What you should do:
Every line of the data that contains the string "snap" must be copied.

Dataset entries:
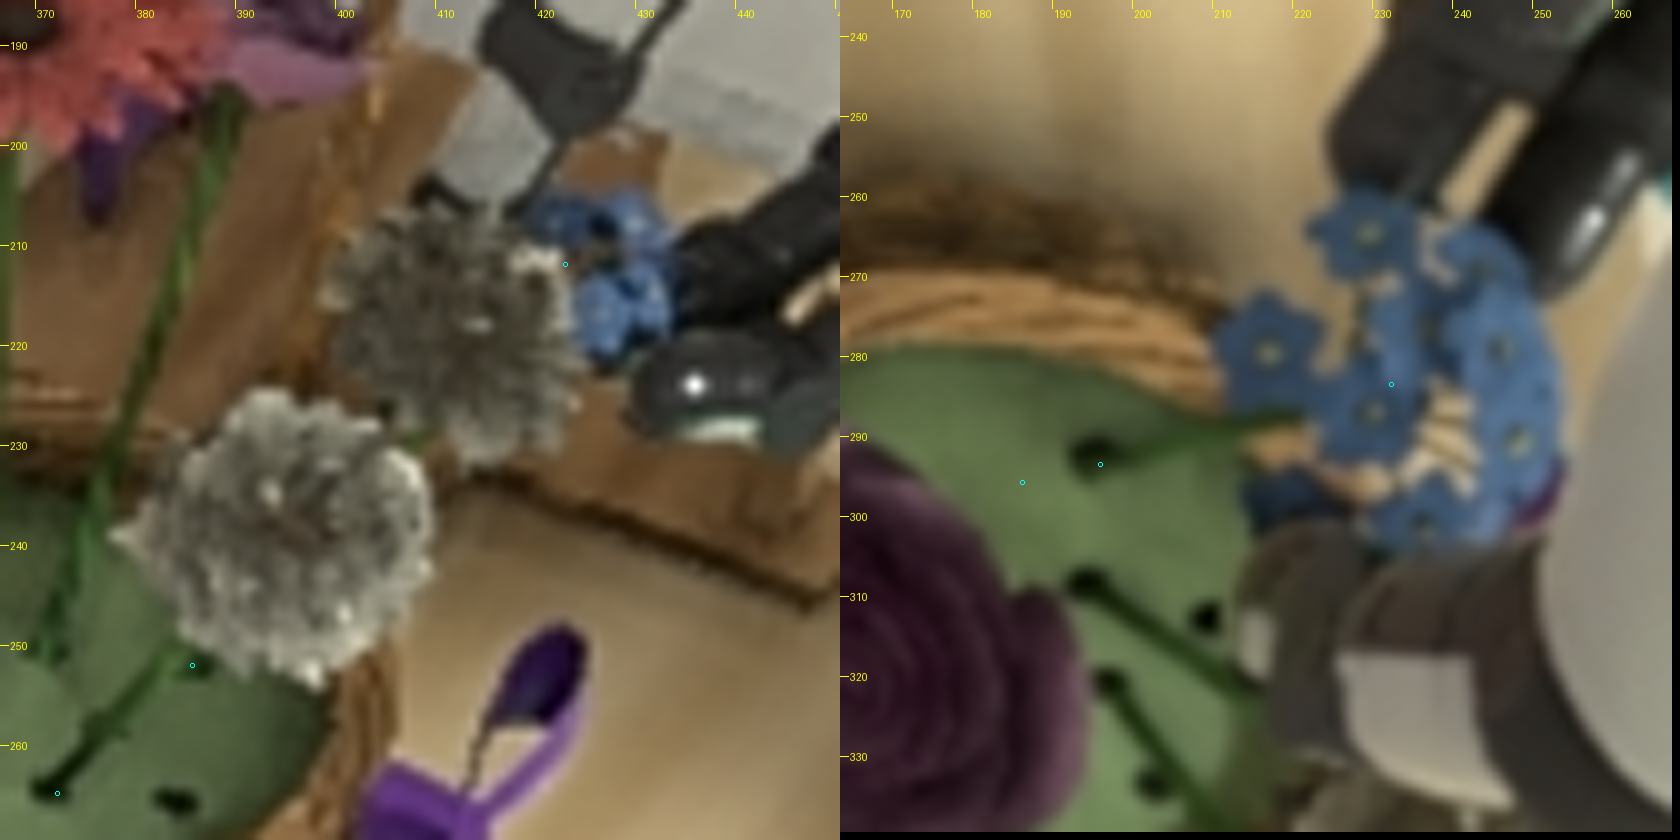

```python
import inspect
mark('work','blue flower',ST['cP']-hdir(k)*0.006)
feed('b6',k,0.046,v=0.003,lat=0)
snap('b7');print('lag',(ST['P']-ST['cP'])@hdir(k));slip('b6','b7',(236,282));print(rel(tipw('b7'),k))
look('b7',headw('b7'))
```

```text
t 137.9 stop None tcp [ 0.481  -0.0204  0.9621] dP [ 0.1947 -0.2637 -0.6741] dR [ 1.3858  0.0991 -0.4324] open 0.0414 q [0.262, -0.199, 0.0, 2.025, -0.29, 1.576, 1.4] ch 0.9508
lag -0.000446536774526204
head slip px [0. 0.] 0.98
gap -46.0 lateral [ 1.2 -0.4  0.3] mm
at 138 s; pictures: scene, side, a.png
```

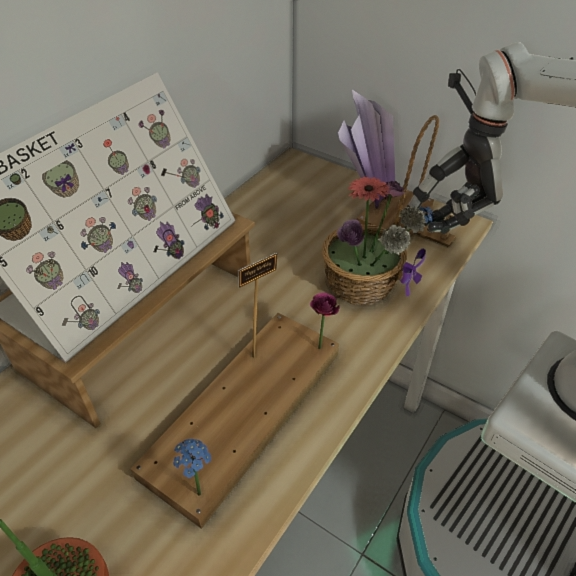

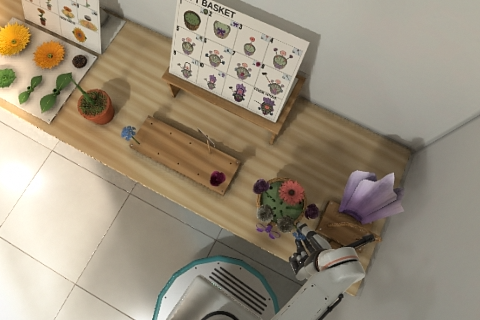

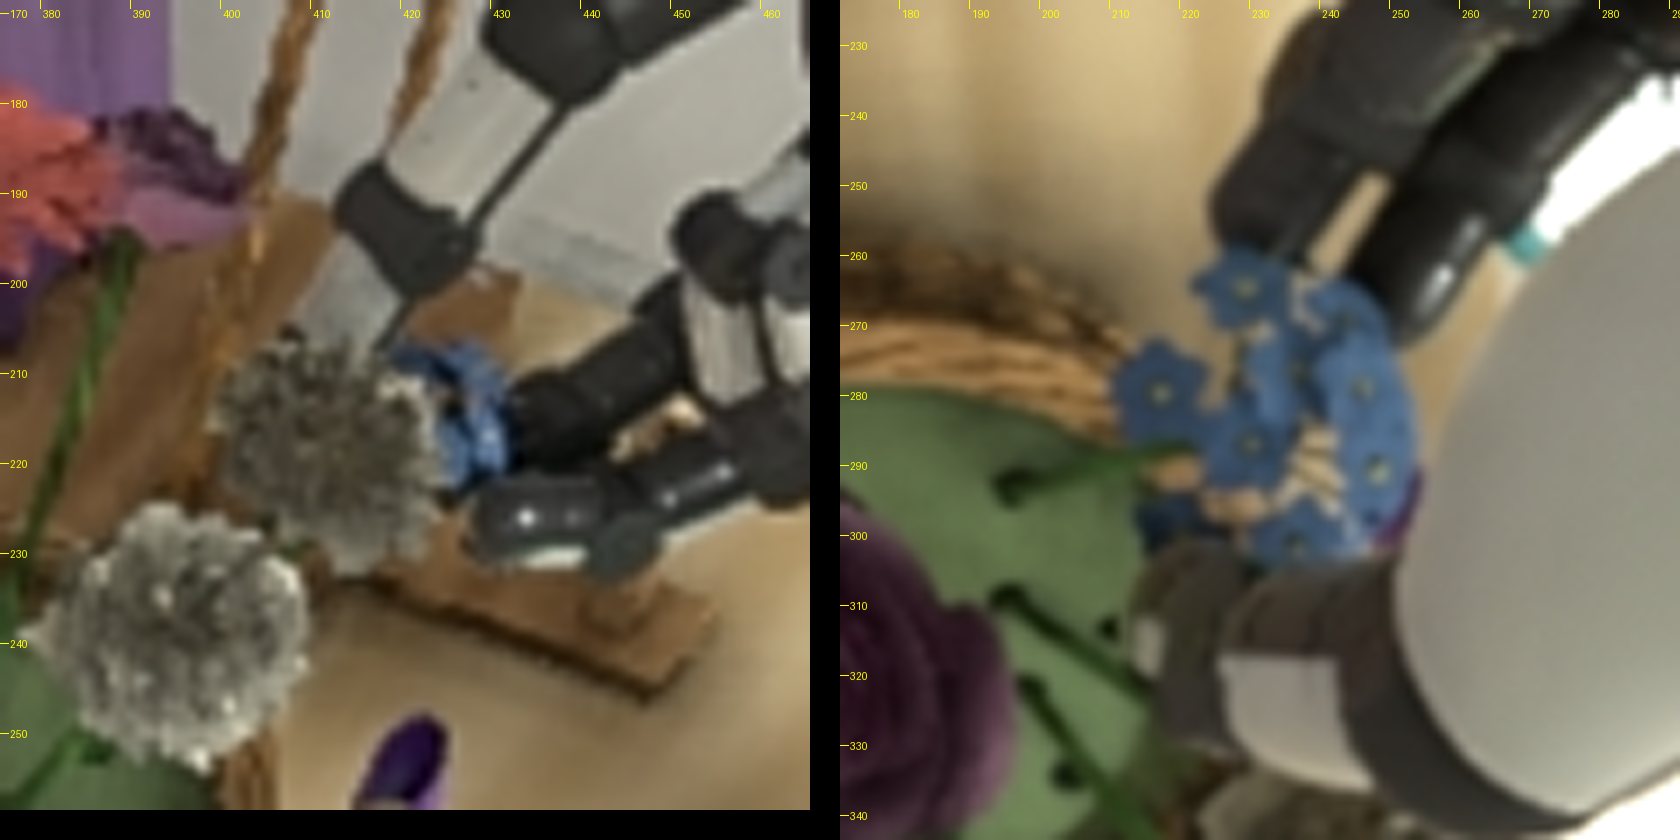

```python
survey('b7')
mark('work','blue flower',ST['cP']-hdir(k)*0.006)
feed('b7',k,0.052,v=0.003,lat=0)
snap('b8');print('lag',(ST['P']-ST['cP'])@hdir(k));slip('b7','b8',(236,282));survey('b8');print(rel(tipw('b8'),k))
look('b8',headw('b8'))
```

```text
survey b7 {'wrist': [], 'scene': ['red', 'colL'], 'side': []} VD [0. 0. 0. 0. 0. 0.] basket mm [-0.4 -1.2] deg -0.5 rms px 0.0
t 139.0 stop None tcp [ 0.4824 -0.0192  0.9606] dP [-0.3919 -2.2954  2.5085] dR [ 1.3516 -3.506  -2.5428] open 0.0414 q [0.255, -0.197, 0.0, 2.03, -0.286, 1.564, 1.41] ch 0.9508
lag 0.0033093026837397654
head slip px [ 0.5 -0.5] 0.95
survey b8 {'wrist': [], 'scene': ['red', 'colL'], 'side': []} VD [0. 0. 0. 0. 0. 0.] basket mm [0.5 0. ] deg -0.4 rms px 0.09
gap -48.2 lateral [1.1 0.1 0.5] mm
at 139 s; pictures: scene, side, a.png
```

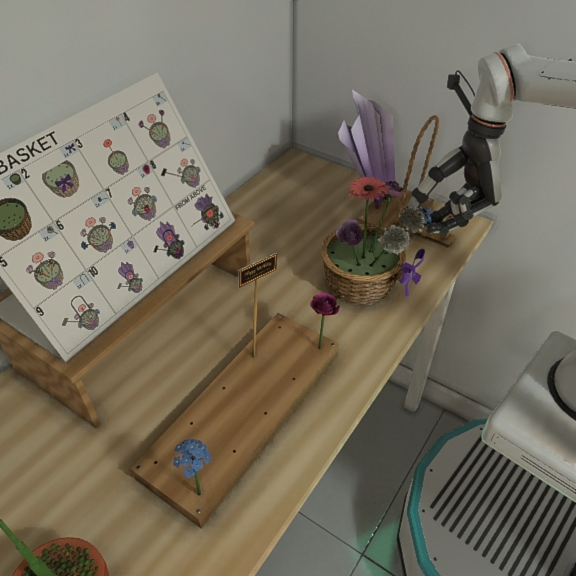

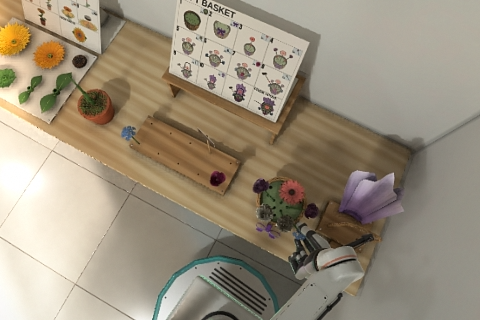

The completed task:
snap('b7');print('lag',(ST['P']-ST['cP'])@hdir(k));slip('b6','b7',(236,282));print(rel(tipw('b7'),k))
snap('b8');print('lag',(ST['P']-ST['cP'])@hdir(k));slip('b7','b8',(236,282));survey('b8');print(rel(tipw('b8'),k))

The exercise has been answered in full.